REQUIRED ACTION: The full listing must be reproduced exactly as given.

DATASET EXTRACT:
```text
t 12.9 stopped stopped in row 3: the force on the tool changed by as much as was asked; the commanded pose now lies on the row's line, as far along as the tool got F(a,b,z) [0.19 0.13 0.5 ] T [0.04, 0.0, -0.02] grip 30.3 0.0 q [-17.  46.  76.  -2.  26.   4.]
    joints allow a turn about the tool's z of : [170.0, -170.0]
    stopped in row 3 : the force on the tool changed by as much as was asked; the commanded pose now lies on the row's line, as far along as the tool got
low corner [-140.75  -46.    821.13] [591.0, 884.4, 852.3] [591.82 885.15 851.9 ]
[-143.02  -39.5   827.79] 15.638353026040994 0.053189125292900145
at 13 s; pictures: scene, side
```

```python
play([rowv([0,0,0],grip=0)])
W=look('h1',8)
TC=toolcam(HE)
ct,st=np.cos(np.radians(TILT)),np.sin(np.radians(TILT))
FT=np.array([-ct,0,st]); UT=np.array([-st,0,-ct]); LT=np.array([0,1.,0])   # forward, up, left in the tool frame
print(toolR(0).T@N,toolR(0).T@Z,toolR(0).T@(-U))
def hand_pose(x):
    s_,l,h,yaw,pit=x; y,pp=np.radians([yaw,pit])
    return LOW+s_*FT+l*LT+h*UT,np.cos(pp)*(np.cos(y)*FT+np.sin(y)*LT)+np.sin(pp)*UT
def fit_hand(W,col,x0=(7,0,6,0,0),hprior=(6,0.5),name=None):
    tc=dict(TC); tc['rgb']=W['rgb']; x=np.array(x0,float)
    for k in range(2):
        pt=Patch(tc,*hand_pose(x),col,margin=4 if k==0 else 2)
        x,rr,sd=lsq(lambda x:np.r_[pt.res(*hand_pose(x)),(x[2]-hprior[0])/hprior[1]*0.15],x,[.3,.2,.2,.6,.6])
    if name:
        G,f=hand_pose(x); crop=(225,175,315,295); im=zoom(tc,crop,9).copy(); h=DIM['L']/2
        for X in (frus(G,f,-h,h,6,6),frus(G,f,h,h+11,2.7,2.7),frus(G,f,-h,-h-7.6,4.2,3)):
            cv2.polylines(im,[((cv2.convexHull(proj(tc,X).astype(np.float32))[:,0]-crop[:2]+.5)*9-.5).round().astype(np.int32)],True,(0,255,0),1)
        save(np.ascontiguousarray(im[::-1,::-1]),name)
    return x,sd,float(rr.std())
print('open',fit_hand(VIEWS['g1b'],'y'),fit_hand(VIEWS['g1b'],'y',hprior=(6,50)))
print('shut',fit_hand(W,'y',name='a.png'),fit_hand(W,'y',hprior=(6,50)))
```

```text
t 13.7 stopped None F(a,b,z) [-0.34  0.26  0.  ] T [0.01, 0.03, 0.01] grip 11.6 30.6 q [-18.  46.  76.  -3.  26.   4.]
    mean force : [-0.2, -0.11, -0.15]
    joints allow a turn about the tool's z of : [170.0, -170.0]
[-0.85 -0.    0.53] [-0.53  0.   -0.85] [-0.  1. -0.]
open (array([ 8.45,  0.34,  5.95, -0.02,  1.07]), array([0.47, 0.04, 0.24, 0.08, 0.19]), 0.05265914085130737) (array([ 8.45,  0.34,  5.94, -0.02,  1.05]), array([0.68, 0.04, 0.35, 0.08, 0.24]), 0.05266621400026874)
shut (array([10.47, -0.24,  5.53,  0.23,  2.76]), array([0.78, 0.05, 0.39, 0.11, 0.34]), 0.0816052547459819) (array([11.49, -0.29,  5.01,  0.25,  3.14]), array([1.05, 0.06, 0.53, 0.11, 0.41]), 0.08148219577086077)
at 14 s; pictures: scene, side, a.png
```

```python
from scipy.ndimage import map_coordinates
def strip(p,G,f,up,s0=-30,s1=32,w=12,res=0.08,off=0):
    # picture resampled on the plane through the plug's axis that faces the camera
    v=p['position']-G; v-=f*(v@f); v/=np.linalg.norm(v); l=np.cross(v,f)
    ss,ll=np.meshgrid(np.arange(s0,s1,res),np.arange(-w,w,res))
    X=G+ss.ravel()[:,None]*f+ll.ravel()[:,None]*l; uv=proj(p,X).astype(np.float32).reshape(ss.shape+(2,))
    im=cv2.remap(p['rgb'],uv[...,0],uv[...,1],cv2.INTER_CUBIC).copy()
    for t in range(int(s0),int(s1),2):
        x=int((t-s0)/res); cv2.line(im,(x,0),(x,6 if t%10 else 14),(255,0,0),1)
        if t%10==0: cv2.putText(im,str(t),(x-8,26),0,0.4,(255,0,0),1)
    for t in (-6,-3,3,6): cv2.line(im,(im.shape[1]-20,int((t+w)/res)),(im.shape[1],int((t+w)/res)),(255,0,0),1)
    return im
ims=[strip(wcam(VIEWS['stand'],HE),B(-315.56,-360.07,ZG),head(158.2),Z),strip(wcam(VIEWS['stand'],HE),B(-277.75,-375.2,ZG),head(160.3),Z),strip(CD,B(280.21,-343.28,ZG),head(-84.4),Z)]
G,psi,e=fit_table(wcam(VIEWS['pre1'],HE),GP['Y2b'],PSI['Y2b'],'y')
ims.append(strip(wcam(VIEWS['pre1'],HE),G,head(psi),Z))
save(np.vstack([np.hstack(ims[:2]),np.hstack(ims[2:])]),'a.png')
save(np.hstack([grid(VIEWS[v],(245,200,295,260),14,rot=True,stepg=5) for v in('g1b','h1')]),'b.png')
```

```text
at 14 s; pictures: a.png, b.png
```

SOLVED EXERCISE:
```text
t 12.9 stopped stopped in row 3: the force on the tool changed by as much as was asked; the commanded pose now lies on the row's line, as far along as the tool got F(a,b,z) [0.19 0.13 0.5 ] T [0.04, 0.0, -0.02] grip 30.3 0.0 q [-17.  46.  76.  -2.  26.   4.]
    joints allow a turn about the tool's z of : [170.0, -170.0]
    stopped in row 3 : the force on the tool changed by as much as was asked; the commanded pose now lies on the row's line, as far along as the tool got
low corner [-140.75  -46.    821.13] [591.0, 884.4, 852.3] [591.82 885.15 851.9 ]
[-143.02  -39.5   827.79] 15.638353026040994 0.053189125292900145
at 13 s; pictures: scene, side
```

```python
play([rowv([0,0,0],grip=0)])
W=look('h1',8)
TC=toolcam(HE)
ct,st=np.cos(np.radians(TILT)),np.sin(np.radians(TILT))
FT=np.array([-ct,0,st]); UT=np.array([-st,0,-ct]); LT=np.array([0,1.,0])   # forward, up, left in the tool frame
print(toolR(0).T@N,toolR(0).T@Z,toolR(0).T@(-U))
def hand_pose(x):
    s_,l,h,yaw,pit=x; y,pp=np.radians([yaw,pit])
    return LOW+s_*FT+l*LT+h*UT,np.cos(pp)*(np.cos(y)*FT+np.sin(y)*LT)+np.sin(pp)*UT
def fit_hand(W,col,x0=(7,0,6,0,0),hprior=(6,0.5),name=None):
    tc=dict(TC); tc['rgb']=W['rgb']; x=np.array(x0,float)
    for k in range(2):
        pt=Patch(tc,*hand_pose(x),col,margin=4 if k==0 else 2)
        x,rr,sd=lsq(lambda x:np.r_[pt.res(*hand_pose(x)),(x[2]-hprior[0])/hprior[1]*0.15],x,[.3,.2,.2,.6,.6])
    if name:
        G,f=hand_pose(x); crop=(225,175,315,295); im=zoom(tc,crop,9).copy(); h=DIM['L']/2
        for X in (frus(G,f,-h,h,6,6),frus(G,f,h,h+11,2.7,2.7),frus(G,f,-h,-h-7.6,4.2,3)):
            cv2.polylines(im,[((cv2.convexHull(proj(tc,X).astype(np.float32))[:,0]-crop[:2]+.5)*9-.5).round().astype(np.int32)],True,(0,255,0),1)
        save(np.ascontiguousarray(im[::-1,::-1]),name)
    return x,sd,float(rr.std())
print('open',fit_hand(VIEWS['g1b'],'y'),fit_hand(VIEWS['g1b'],'y',hprior=(6,50)))
print('shut',fit_hand(W,'y',name='a.png'),fit_hand(W,'y',hprior=(6,50)))
```

```text
t 13.7 stopped None F(a,b,z) [-0.34  0.26  0.  ] T [0.01, 0.03, 0.01] grip 11.6 30.6 q [-18.  46.  76.  -3.  26.   4.]
    mean force : [-0.2, -0.11, -0.15]
    joints allow a turn about the tool's z of : [170.0, -170.0]
[-0.85 -0.    0.53] [-0.53  0.   -0.85] [-0.  1. -0.]
open (array([ 8.45,  0.34,  5.95, -0.02,  1.07]), array([0.47, 0.04, 0.24, 0.08, 0.19]), 0.05265914085130737) (array([ 8.45,  0.34,  5.94, -0.02,  1.05]), array([0.68, 0.04, 0.35, 0.08, 0.24]), 0.05266621400026874)
shut (array([10.47, -0.24,  5.53,  0.23,  2.76]), array([0.78, 0.05, 0.39, 0.11, 0.34]), 0.0816052547459819) (array([11.49, -0.29,  5.01,  0.25,  3.14]), array([1.05, 0.06, 0.53, 0.11, 0.41]), 0.08148219577086077)
at 14 s; pictures: scene, side, a.png
```

```python
from scipy.ndimage import map_coordinates
def strip(p,G,f,up,s0=-30,s1=32,w=12,res=0.08,off=0):
    # picture resampled on the plane through the plug's axis that faces the camera
    v=p['position']-G; v-=f*(v@f); v/=np.linalg.norm(v); l=np.cross(v,f)
    ss,ll=np.meshgrid(np.arange(s0,s1,res),np.arange(-w,w,res))
    X=G+ss.ravel()[:,None]*f+ll.ravel()[:,None]*l; uv=proj(p,X).astype(np.float32).reshape(ss.shape+(2,))
    im=cv2.remap(p['rgb'],uv[...,0],uv[...,1],cv2.INTER_CUBIC).copy()
    for t in range(int(s0),int(s1),2):
        x=int((t-s0)/res); cv2.line(im,(x,0),(x,6 if t%10 else 14),(255,0,0),1)
        if t%10==0: cv2.putText(im,str(t),(x-8,26),0,0.4,(255,0,0),1)
    for t in (-6,-3,3,6): cv2.line(im,(im.shape[1]-20,int((t+w)/res)),(im.shape[1],int((t+w)/res)),(255,0,0),1)
    return im
ims=[strip(wcam(VIEWS['stand'],HE),B(-315.56,-360.07,ZG),head(158.2),Z),strip(wcam(VIEWS['stand'],HE),B(-277.75,-375.2,ZG),head(160.3),Z),strip(CD,B(280.21,-343.28,ZG),head(-84.4),Z)]
G,psi,e=fit_table(wcam(VIEWS['pre1'],HE),GP['Y2b'],PSI['Y2b'],'y')
ims.append(strip(wcam(VIEWS['pre1'],HE),G,head(psi),Z))
save(np.vstack([np.hstack(ims[:2]),np.hstack(ims[2:])]),'a.png')
save(np.hstack([grid(VIEWS[v],(245,200,295,260),14,rot=True,stepg=5) for v in('g1b','h1')]),'b.png')
```

```text
at 14 s; pictures: a.png, b.png
```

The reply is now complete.